As Frydenberg argued: “The answer to building economic resilience is not to shut ourselves off from the benefits of economic openness. Instead, there are opportunities to build resilience by developing new international partnerships and establishing new markets.”

Treasurer Josh FrydenbergPicture: Treasurer Josh Frydenberg. Image credit: Nic Walker.

“The answer to building economic resilience is not to shut ourselves off from the benefits of economic openness.”
Treasurer Josh Frydenberg

Early in the lockdown, the Australian government suddenly required all new foreign investment to be reviewed. That has now morphed into a permanent system whereby Australia’s federal treasurer can block any investment on national security grounds. Any investment in a designated sensitive national security business must now be flagged and previous investments can be unwound.

Two big bets for manufacturing

Manufacturing accounts for only 6% of Australia’s economic output and its share has been shrinking since the 1980s. But the COVID-19 shutdown prompted fresh anxiety about what products Australia should be able to make in a global emergency. Now, the government has made two separate big bets on a more resilient manufacturing sector.

Its Modern Manufacturing Strategy, announced in October, promises almost A$1.5 billion to help businesses scale up, turn ideas into commercial successes and integrate into local and international value chains, with specific money to fill certain supply-chain input gaps.

It also involves reducing energy costs, particularly by boosting gas production, and makes changes to the training system to improve worker skills.

But at its heart it directs the most resources to industries where Australia is judged to have a competitive advantage: food production, critical minerals, clean energy, medical products and the defence/space industries.

In the second bet, the government will spend A$1 billion over 10 years from 2026 buying medical products from CSL’s vaccine production subsidiary Seqirus, which otherwise would have been imported.

This will essentially underwrite Seqirus spending A$800 million building a new specialised production facility at Melbourne Airport Business Park that will be the largest influenza vaccine factory in the southern hemisphere.

The hunt for new markets

But despite battening down at home with these partial reshoring initiatives, Australia’s post-pandemic strategy is counting more on the nation’s location in the part of the world expected to recover from COVID-19 fastest.

The 2020 federal budget made a point of noting how Australia’s major trading partners in Asia will grow by 5.75% in 2021, compared to world growth of only 5%. However, with China taking more than one-third of Australia’s exports while also raising doubts about its long-term reliability, the single most difficult challenge to recovery may be finding new export markets.

India, Indonesia and Vietnam have been viewed as the best China-plus options for years but the focus on them has been noticeably stepped up since the pandemic. And, the newly agreed Regional Comprehensive Economic Partnership – which covers 15 Asian-Pacific countries including Australia – will help Australian companies cooperate across borders in this region, with unified rules for trade and some common standards for services.

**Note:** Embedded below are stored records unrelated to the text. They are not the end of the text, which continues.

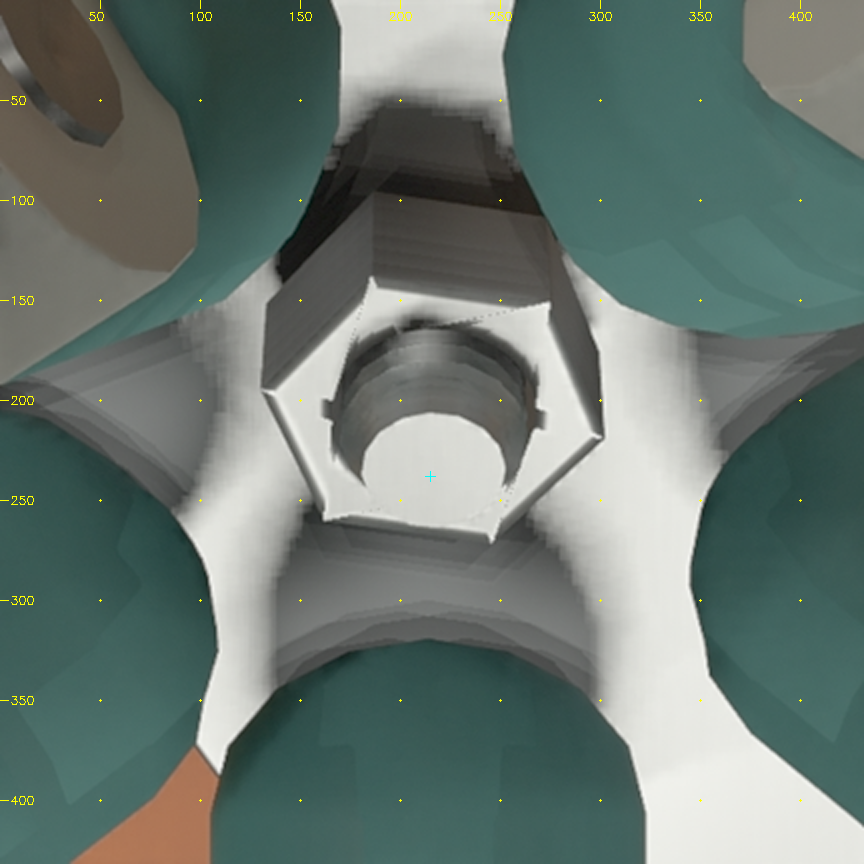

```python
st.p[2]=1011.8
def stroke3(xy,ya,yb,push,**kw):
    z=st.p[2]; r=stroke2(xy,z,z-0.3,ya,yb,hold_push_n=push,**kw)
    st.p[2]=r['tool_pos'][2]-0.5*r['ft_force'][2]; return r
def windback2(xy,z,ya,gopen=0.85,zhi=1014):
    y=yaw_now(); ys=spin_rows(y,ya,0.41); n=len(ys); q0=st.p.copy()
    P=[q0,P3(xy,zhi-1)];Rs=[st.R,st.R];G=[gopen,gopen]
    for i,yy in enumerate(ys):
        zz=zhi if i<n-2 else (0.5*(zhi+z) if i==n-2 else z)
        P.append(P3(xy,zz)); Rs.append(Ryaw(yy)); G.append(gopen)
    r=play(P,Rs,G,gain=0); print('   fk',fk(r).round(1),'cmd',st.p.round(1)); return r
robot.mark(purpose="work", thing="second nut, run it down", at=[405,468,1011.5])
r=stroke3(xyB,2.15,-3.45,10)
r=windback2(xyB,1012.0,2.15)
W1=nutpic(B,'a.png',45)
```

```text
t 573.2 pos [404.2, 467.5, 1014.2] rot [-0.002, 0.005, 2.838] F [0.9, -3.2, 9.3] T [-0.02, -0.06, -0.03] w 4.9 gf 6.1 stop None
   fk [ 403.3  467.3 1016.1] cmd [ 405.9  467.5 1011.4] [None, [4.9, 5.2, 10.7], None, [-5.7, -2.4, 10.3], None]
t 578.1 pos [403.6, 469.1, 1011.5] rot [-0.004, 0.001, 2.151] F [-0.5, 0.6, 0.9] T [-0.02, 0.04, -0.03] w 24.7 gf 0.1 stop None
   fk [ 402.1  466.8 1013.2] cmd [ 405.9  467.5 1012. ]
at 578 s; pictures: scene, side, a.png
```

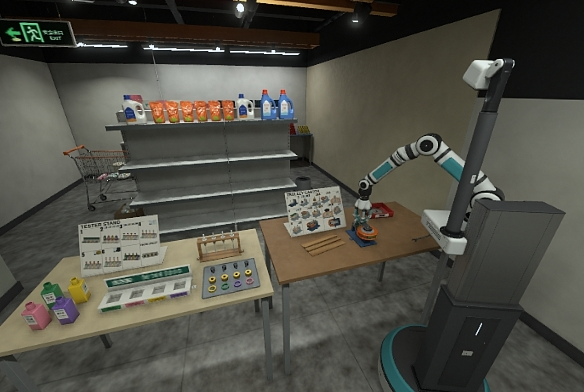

Morrison kicked off a new Indian engagement strategy after an online meeting with Prime Minister Narendra Modi last June. It seeks to fill the gaps in targeted areas after the failure to conclude a broader bilateral trade agreement.

Meanwhile, the long-delayed start of the Indonesia-Australia Comprehensive Economic Partnership Agreement in July 2020 has prompted an unusually intense effort by bilateral business groups and the governments to produce some benchmark successes before momentum is lost.

India and Indonesia are, respectively, Australia’s sixth and 13th largest two-way trading partners, so there’s room for growth. But both have been badly hit by the pandemic, raising questions about their immediate prospects.

That is why Vietnam, which ranks 14th, is getting a lot of attention. A special economic engagement program is being developed by both countries to meet a target of doubling investment and becoming top 10 trading partners with each other.